REUTERS
A man walks in front of an election poster of the ruling MPLA party in Viana, about 30 km east of the capital Luanda, August 27, 2012. REUTERS/Siphiwe Sibeko (ANGOLA - Tags: POLITICS ELECTIONS)
Angolan President José Eduardo dos Santos, one of Africa’s longest-serving rulers, turned 70 on Tuesday, just days before his oil-rich country heads to only its third general elections on Friday.
The ruling Popular Movement for the Liberation of Angola (MPLA), which he heads, took advantage of the proximity of the two events to run a major propaganda campaign to celebrate his birthday and promised him a big victory as a present.

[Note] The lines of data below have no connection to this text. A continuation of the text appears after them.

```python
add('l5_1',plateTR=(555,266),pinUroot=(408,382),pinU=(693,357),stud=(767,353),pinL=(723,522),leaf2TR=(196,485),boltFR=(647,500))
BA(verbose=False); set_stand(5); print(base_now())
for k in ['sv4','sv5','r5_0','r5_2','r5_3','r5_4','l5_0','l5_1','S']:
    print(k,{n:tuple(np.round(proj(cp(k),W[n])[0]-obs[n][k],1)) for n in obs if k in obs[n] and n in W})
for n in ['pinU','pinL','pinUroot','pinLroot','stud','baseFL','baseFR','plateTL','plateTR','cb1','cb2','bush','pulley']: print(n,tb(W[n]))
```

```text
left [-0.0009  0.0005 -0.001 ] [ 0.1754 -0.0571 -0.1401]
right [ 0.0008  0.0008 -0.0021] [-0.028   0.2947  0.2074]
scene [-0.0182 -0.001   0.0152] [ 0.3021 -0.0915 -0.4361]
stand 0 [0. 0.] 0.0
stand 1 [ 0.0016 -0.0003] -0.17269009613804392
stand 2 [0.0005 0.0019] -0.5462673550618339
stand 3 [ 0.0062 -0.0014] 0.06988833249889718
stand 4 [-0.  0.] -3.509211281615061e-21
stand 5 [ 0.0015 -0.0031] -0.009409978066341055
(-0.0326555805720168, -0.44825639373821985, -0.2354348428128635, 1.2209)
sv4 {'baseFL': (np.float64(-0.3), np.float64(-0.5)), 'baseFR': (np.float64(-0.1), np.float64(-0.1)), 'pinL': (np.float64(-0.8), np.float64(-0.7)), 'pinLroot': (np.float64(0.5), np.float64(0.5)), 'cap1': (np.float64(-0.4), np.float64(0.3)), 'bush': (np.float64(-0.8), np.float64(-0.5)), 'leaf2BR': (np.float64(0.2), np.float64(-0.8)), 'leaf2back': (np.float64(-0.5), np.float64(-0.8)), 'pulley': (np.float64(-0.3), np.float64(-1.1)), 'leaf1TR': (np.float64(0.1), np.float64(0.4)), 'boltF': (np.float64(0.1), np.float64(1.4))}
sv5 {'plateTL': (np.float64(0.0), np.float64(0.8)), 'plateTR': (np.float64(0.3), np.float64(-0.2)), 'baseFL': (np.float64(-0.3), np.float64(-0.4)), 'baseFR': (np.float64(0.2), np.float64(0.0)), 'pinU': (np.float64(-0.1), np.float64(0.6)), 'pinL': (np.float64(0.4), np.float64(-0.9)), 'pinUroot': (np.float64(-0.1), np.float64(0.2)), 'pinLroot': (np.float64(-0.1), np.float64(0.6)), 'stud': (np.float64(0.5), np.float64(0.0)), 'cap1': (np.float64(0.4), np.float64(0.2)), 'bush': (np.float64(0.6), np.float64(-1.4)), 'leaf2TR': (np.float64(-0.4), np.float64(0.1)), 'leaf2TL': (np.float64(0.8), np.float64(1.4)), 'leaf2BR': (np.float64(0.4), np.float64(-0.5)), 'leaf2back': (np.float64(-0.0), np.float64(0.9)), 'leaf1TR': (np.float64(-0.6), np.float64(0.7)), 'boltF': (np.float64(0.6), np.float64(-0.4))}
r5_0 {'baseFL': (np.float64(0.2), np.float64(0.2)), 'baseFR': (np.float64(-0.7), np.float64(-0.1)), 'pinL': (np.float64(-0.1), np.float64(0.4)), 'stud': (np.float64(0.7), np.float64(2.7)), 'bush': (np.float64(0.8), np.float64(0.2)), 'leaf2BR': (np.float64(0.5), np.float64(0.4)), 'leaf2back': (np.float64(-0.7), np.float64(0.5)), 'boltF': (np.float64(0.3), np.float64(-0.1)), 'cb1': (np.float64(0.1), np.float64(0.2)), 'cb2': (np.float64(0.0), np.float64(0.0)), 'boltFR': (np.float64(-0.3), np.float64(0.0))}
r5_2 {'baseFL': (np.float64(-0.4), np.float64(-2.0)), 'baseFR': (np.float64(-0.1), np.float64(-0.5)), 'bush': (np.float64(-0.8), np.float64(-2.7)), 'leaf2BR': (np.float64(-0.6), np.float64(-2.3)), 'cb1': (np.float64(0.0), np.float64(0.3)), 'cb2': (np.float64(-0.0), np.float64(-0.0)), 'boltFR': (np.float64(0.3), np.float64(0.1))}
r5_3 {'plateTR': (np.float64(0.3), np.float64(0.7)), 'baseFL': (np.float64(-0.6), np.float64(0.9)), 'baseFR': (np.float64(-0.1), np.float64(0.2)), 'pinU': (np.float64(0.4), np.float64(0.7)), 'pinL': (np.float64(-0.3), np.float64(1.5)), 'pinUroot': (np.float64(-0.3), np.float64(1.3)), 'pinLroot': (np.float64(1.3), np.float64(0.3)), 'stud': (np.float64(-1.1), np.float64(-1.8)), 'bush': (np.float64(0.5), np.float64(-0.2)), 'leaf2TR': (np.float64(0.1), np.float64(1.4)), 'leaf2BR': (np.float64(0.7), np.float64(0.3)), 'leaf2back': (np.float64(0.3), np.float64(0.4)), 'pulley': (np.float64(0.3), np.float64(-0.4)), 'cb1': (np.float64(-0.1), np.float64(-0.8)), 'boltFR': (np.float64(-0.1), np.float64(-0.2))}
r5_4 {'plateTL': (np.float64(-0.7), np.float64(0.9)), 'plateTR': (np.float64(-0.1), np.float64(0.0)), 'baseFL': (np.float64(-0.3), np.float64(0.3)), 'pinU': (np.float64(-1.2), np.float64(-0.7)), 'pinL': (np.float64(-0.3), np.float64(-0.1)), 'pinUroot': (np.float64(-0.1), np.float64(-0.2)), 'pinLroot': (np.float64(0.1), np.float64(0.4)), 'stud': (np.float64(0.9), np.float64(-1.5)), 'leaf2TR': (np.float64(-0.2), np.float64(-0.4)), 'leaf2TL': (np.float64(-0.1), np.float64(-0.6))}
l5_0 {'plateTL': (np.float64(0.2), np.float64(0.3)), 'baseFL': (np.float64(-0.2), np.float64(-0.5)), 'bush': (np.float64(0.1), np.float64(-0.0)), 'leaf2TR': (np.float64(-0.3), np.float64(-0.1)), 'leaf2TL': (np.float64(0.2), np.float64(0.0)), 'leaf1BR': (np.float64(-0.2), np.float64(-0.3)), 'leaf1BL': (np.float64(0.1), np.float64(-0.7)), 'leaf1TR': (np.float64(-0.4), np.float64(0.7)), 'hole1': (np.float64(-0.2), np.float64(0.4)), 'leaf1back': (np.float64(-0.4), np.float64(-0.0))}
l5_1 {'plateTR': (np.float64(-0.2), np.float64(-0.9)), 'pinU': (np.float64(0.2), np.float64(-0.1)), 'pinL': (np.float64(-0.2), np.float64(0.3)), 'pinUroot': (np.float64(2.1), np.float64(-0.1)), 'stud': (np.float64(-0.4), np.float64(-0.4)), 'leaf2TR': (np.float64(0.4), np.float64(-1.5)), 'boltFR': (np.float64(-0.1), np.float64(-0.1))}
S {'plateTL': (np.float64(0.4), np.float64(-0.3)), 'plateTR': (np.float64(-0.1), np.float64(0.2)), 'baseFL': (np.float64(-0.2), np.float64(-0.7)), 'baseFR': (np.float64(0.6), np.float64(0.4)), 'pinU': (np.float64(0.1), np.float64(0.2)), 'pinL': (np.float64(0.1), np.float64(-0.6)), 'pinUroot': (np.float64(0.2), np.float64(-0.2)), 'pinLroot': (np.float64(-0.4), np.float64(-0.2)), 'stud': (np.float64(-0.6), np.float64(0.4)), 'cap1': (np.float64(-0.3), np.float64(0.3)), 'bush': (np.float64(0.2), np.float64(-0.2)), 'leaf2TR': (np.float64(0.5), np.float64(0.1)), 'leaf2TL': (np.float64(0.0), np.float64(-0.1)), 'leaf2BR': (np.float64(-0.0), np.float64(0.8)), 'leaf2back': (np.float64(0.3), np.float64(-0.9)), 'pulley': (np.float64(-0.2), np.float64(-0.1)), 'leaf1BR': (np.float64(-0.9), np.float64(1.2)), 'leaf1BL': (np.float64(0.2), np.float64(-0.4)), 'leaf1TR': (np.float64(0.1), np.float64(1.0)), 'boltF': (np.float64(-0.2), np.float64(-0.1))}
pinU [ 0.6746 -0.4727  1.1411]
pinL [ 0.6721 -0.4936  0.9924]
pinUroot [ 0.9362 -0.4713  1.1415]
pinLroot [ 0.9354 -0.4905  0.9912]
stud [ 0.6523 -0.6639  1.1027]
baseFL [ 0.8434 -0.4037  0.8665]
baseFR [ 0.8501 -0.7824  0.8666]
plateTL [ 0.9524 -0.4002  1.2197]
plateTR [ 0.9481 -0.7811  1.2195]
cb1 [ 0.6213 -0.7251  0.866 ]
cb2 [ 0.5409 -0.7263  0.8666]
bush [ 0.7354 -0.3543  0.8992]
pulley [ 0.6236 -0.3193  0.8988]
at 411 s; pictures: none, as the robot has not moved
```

Dos Santos began his long political career as an organiser, integrating clandestine groups that formed in the capital’s suburban neighbourhoods, after the establishment of the MPLA on December 10, 1956, to oppose the Portuguese colonial power.
He eventually took over the MPLA’s leadership to become Angola’s president in 1979 at the age of 37.
This was four years after independence, when the country’s first president, Antonio Agostinho Neto, died after surgery in the former Soviet Union.
Dos Santos, who had graduated in oil engineering in the former Soviet republic of Kazakhstan, survived challenging times over the next decades. This included wars against Angola conducted by Mobutu Sese Seko, president of what was then Zaire, and apartheid South Africa.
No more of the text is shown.